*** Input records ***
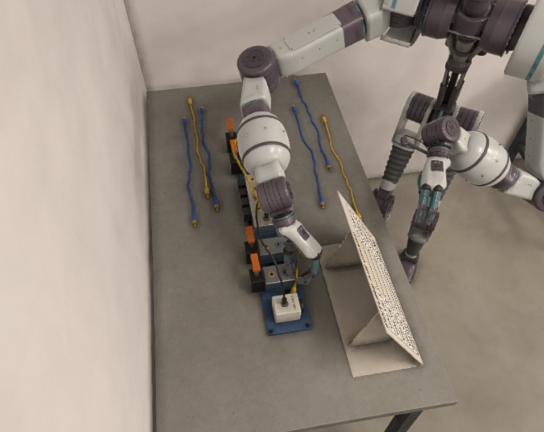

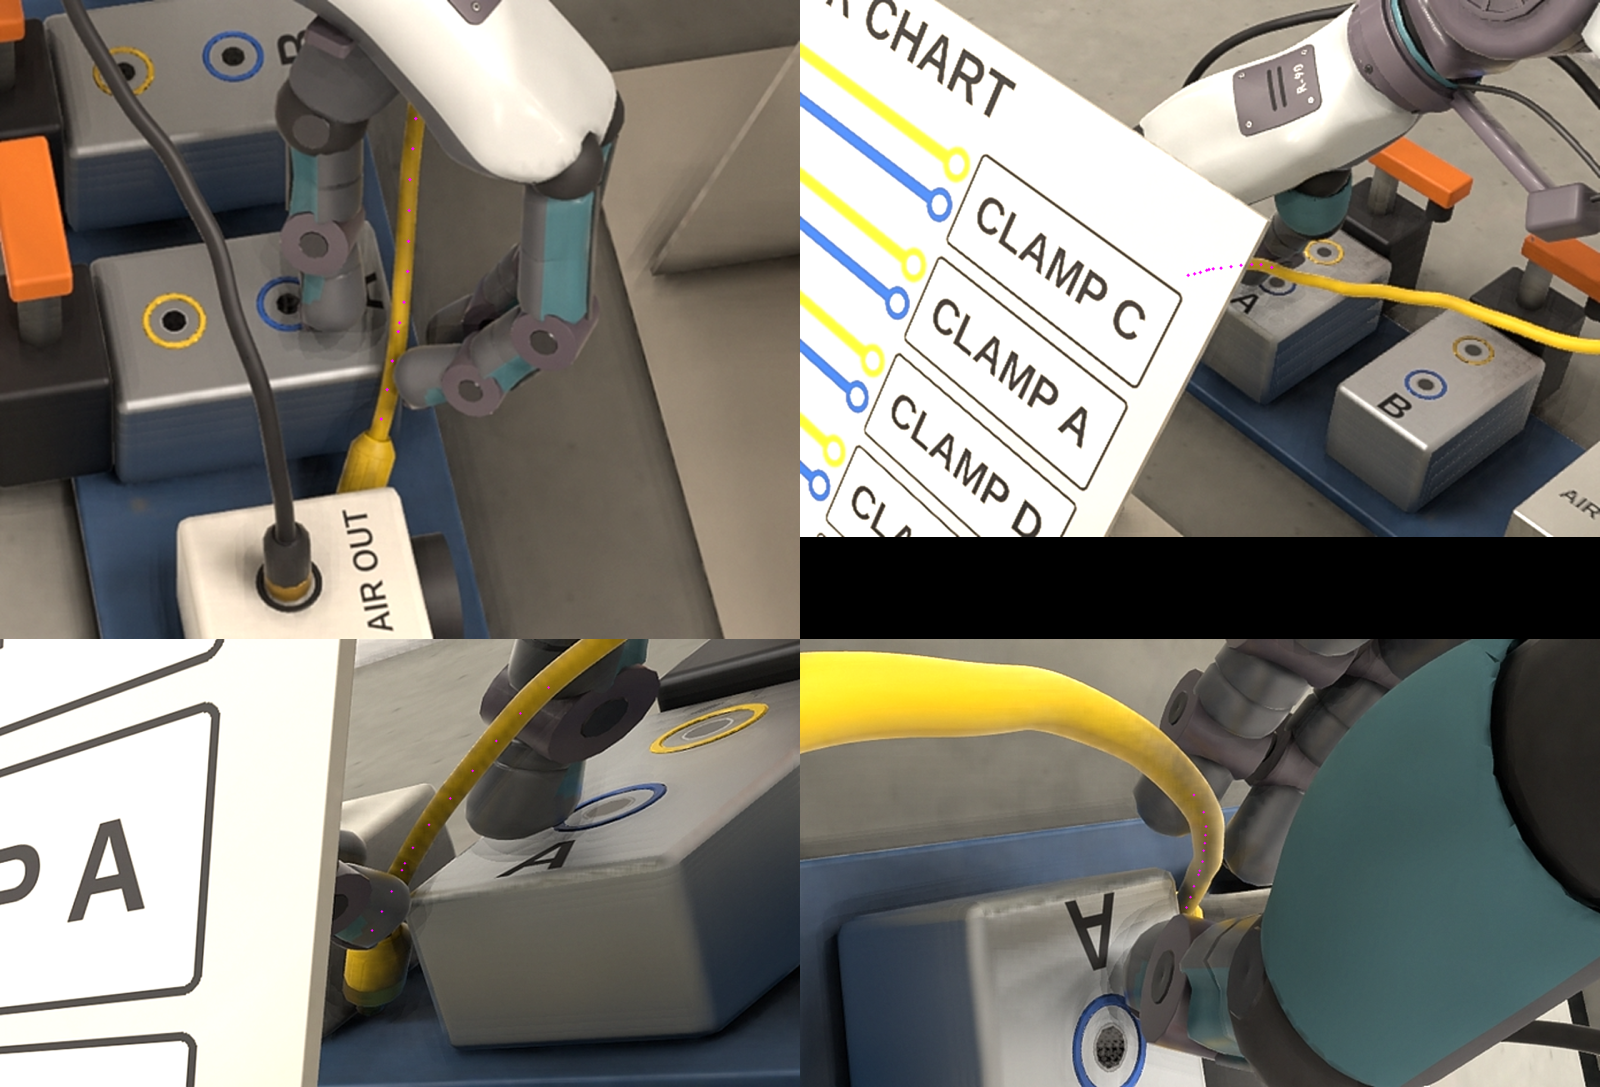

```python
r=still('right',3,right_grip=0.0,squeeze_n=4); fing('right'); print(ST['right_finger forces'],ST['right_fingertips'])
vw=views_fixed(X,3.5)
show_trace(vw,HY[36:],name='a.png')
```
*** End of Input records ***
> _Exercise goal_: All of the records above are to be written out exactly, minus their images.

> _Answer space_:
```python
r=still('right',3,right_grip=0.0,squeeze_n=4); fing('right'); print(ST['right_finger forces'],ST['right_fingertips'])
vw=views_fixed(X,3.5)
show_trace(vw,HY[36:],name='a.png')
```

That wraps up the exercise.